Alors que l’UE élargit « lentement mais sûrement » son rôle, sa capacité à imposer des sanctions a été limitée par les nombreuses priorités des États membres en matière de politique énergétique, a souligné l’expert.
De profondes divisions
Avant le conflit en Ukraine (février 2022), l’UE était fortement dépendante des combustibles fossiles russes. En 2020, l’alliance a importé 46,1 % de son gaz naturel de Russie. Toutefois, le niveau de dépendance varie au sein de l’UE, certains pays comme la Lituanie, la Slovaquie et la Hongrie étant plus dépendants que d’autres.
L’UE pourrait néanmoins encore imposer des sanctions énergétiques à la Russie. Il s’agit d’une action significative et sans précédent.
Cependant, en réalité, la mise en œuvre des sanctions énergétiques de Moscou a été lente, avec des restrictions sur le charbon, le pétrole et, plus récemment, le gaz naturel liquéfié (GNL). Les divisions entre les États membres ont conduit à des négociations prolongées et à une « dilution » fréquente des mesures.

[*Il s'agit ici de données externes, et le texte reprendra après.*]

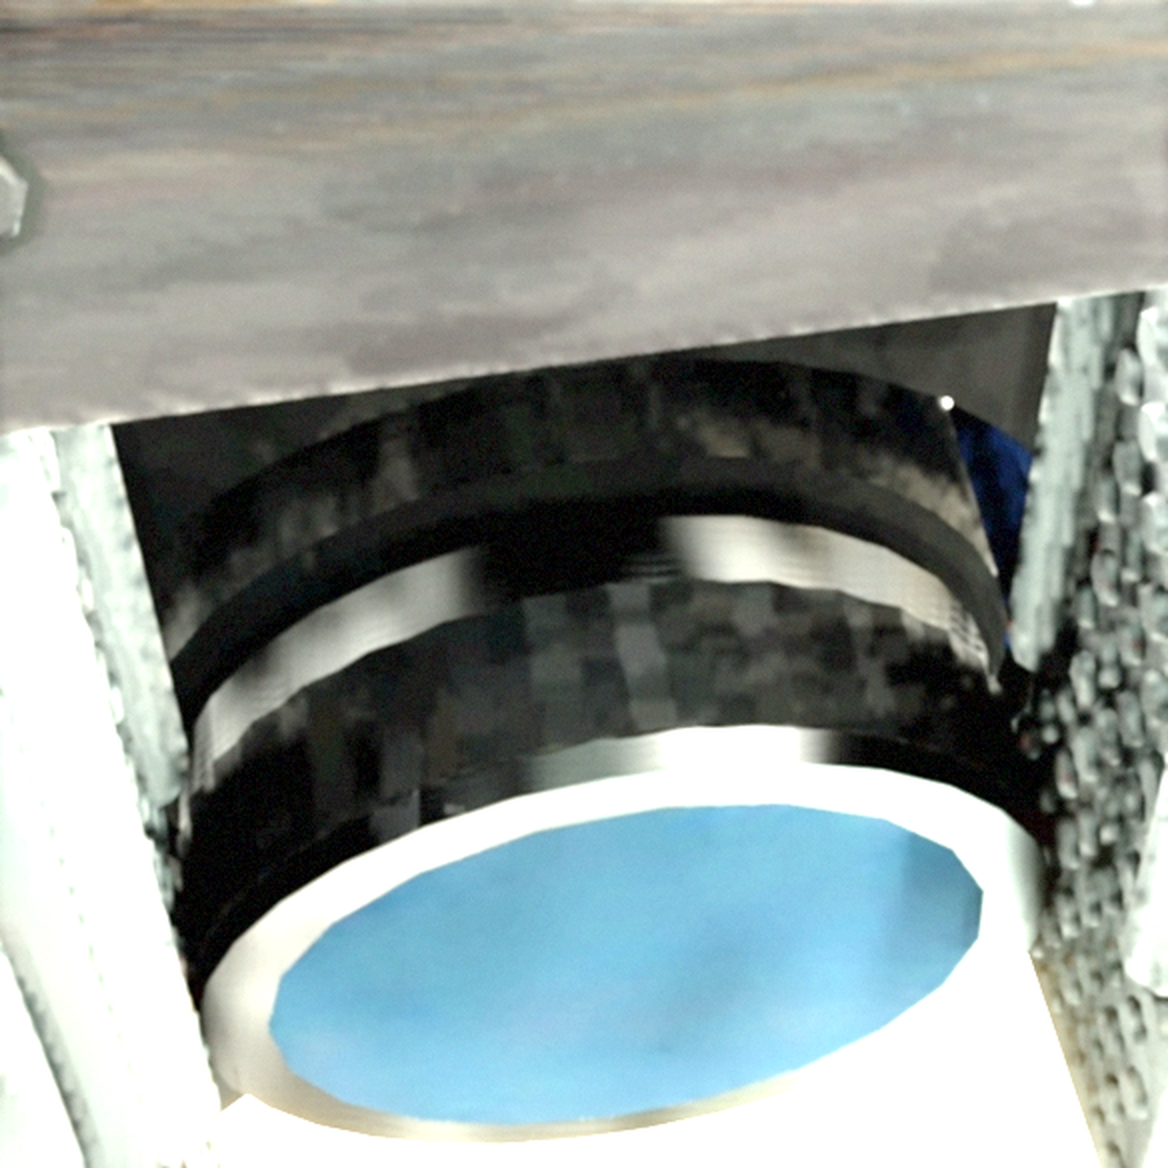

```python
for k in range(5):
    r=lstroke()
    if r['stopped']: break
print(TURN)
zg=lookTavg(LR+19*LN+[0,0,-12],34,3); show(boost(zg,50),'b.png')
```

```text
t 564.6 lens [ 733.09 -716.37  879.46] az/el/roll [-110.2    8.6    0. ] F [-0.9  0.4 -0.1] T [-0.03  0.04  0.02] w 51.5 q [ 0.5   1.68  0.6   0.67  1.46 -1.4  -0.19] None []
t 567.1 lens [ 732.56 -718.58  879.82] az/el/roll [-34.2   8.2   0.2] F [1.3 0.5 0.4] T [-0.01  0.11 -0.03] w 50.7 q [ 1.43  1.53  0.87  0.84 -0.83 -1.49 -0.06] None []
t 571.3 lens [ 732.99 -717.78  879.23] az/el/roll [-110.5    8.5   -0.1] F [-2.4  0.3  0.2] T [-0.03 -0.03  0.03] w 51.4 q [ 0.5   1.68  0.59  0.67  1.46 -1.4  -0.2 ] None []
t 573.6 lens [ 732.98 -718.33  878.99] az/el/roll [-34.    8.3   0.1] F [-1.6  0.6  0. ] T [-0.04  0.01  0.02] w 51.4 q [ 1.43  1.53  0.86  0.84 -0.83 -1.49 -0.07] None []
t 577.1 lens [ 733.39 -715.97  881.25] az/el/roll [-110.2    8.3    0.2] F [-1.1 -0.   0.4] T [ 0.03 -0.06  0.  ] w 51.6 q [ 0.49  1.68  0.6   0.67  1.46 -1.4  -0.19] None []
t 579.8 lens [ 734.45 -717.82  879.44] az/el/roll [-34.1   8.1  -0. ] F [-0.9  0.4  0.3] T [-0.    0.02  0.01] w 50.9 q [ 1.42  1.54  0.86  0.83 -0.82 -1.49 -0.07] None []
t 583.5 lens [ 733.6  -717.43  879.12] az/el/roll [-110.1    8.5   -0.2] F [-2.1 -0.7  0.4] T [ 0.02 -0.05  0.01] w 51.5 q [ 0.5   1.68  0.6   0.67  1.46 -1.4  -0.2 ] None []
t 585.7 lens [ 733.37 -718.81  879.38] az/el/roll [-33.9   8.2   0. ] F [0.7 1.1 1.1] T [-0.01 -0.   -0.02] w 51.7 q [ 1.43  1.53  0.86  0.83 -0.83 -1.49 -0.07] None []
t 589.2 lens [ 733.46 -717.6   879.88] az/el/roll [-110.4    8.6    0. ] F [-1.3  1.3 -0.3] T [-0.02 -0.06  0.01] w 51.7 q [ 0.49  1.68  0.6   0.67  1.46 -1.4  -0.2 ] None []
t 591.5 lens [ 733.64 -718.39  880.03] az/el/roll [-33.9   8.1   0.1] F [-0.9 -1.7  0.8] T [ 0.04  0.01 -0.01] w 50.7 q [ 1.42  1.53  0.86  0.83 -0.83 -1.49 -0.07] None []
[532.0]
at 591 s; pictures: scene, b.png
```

En repensant aux deux dernières années, l’escalade des sanctions énergétiques de l’UE contre la Russie est devenue évidente pour tous, les négociations révélant des divisions entre les États membres sur la politique énergétique.
Au lendemain du conflit, le débat s’est concentré sur la question de savoir si la Russie aurait dû être sanctionnée en premier lieu. Des pays comme l’Autriche, la Hongrie et l’Italie souhaitent des sanctions plus limitées, tandis que les États membres baltes et d’Europe centrale et orientale souhaitent des mesures sévères et immédiates.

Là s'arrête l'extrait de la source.